The oven timer shrilled, and Ama shouted over the sound, “Who is Mr. Timberbuckle?”
“Some guy that brings Bobbie to school every day and takes him home in the afternoon. Though sometimes he forgets to show up. He smells.”
“Is he Bobbie’s father?”
“I don’t think so.”
Ama frowned and pulled the biscuits out of the oven. Maggie’s mother appeared at the back door, ready to take her home.
“Can I take these to school tomorrow for show and eat?” asked Maggie.
“Absolutely,” Ama replied. “Every good person shares their skill.”
Ama waved goodbye, watching as mother and daughter drove down the lane. She left the fake smile on her face until they were well out of sight. A circling hawk screamed overhead. Ama shivered and drew her collar closer to her throat, a sour taste in her mouth. She didn’t like the black clouds that squatted on the horizon.
She didn’t like them at all.
*********************
At 2:45 the following day Ama took a phone call from her fast-talking, frightened daughter, just as she about to clean up the last of the garden. Unlike yesterday, the weather on this day was not so kind, so she was already dressed for the outdoors. “Mother! You must get to the school immediately. Something’s wrong. The news isn’t carrying sufficient information. I’m stuck in traffic over an hour away. Please hurry and let me know if Maggie is all right. They say there’s fire!”
Ama didn’t turn on the radio in the car. She just drove in silence, willing everything to be okay. “Never let a problem stop you from thinking,” she muttered. “It ain’t over until I say it is.”
Frustrated, she found she couldn’t get to the school proper. All the roads were blocked with fire trucks, police cars, and other emergency vehicles. In a small town with not much to do, every volunteer in the county it seemed had their light-bar-decked pickups parked all over the place. There were stern uniformed men and women hustling people off the streets closest to the school, or trying to control frightened parents yelling loudly and demanding information. Shop owners satellited by curious customers watched from afar, pacing the sidewalks to get a better view of the red-brick building perched at the top of the hill. Billows of dirty smoke drifted up from the school grounds, but from her vantage point she couldn’t quite figure out what was on fire.
The school?
Something else?
Ama squared her shoulders. This could not be good. She made a U-turn, got back out on the highway and cut sharply to the left, bumping up an old dirt tract leading to the water tower. The tower squatted in an overgrown field bordering the woods above and behind the school. No one in their right mind ever went there because the ruts in the field were so cavernous you could lose the suspension of your vehicle in one bounce. Maybe drop your transmission while you were at it.

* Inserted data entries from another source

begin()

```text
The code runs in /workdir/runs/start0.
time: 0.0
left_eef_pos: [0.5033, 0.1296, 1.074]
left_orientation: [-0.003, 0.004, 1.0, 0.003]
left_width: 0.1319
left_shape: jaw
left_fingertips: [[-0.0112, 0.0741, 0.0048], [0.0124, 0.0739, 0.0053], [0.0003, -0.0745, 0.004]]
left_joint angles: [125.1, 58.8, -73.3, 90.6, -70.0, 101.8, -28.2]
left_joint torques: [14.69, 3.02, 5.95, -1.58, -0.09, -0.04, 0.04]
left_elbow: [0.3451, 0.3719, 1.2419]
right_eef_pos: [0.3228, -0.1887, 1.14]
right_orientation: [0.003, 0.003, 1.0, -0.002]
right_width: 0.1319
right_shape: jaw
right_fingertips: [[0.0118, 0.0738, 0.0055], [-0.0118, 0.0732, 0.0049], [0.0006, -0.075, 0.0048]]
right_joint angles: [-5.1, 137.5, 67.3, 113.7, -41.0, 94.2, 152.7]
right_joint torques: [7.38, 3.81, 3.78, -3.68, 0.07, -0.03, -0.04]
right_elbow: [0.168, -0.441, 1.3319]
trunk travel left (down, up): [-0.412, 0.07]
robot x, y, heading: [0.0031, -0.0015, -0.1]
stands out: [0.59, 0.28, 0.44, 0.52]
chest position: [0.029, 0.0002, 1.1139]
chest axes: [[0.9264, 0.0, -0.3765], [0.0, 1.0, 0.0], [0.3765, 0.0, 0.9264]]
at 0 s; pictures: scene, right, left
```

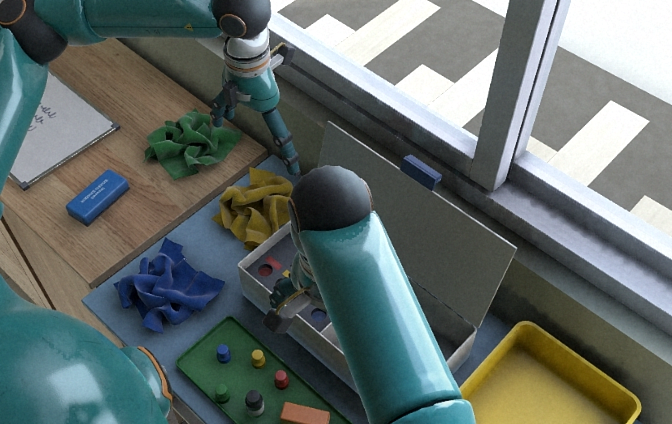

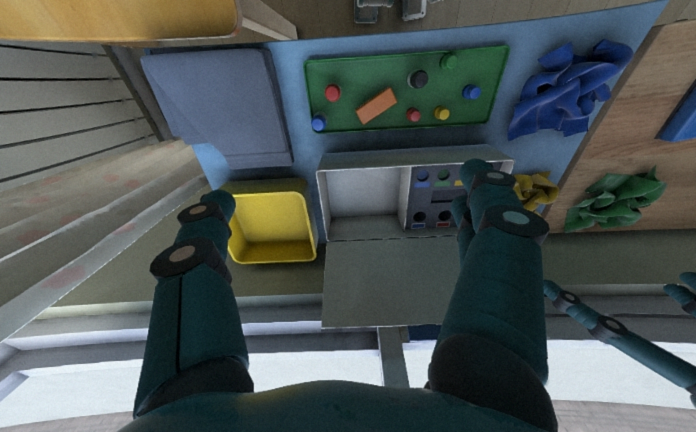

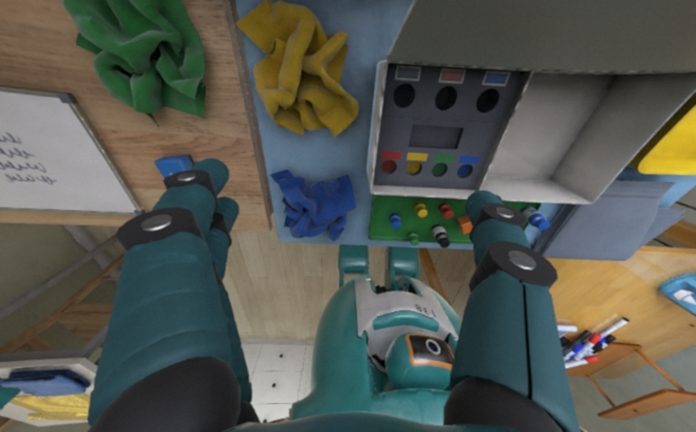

Ama didn’t give a damn. She jostled and slipped, bounced and tipped, urging her little tin-kettle-of-a-car to make it or die. At the edge of the woods, she threw the vehicle into park. Using an overgrown conservation path, she rushed through the tangled patch of trees, vines, and boulders, willing her old sneakers to stay on her feet.
At the edge of the school property where the underbrush fell away to rolling lawn, she stopped short. Her heart pounded so hard she thought this might be the autumn day for her journey to the other side of the grass. Even from her gasping, bent over position, she could see the school was not on fire. There were no littered bodies of mangled children in the tanbark. No screaming terrorists hanging from the windows of the two-story building. Relief slumped her shoulders. Her breathing slowed. The grounds looked relatively serene except for some type of consternation to the left in the parking lot, but her vision was obscured by a line of empty buses.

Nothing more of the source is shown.